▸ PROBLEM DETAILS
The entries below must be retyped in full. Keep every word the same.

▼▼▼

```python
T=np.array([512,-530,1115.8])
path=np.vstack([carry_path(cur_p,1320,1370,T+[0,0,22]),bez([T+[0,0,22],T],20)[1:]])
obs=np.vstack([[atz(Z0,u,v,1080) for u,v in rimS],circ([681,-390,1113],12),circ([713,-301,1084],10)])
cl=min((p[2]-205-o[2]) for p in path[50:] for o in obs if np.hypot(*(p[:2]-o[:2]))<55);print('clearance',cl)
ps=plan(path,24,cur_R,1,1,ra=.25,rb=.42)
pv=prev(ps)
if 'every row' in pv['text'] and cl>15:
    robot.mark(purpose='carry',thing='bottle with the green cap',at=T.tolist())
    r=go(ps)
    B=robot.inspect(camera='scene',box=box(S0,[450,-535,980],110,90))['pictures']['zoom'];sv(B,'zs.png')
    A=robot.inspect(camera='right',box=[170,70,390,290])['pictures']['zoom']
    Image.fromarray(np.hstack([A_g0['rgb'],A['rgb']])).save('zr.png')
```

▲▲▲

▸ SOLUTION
```python
T=np.array([512,-530,1115.8])
path=np.vstack([carry_path(cur_p,1320,1370,T+[0,0,22]),bez([T+[0,0,22],T],20)[1:]])
obs=np.vstack([[atz(Z0,u,v,1080) for u,v in rimS],circ([681,-390,1113],12),circ([713,-301,1084],10)])
cl=min((p[2]-205-o[2]) for p in path[50:] for o in obs if np.hypot(*(p[:2]-o[:2]))<55);print('clearance',cl)
ps=plan(path,24,cur_R,1,1,ra=.25,rb=.42)
pv=prev(ps)
if 'every row' in pv['text'] and cl>15:
    robot.mark(purpose='carry',thing='bottle with the green cap',at=T.tolist())
    r=go(ps)
    B=robot.inspect(camera='scene',box=box(S0,[450,-535,980],110,90))['pictures']['zoom'];sv(B,'zs.png')
    A=robot.inspect(camera='right',box=[170,70,390,290])['pictures']['zoom']
    Image.fromarray(np.hstack([A_g0['rgb'],A['rgb']])).save('zr.png')
```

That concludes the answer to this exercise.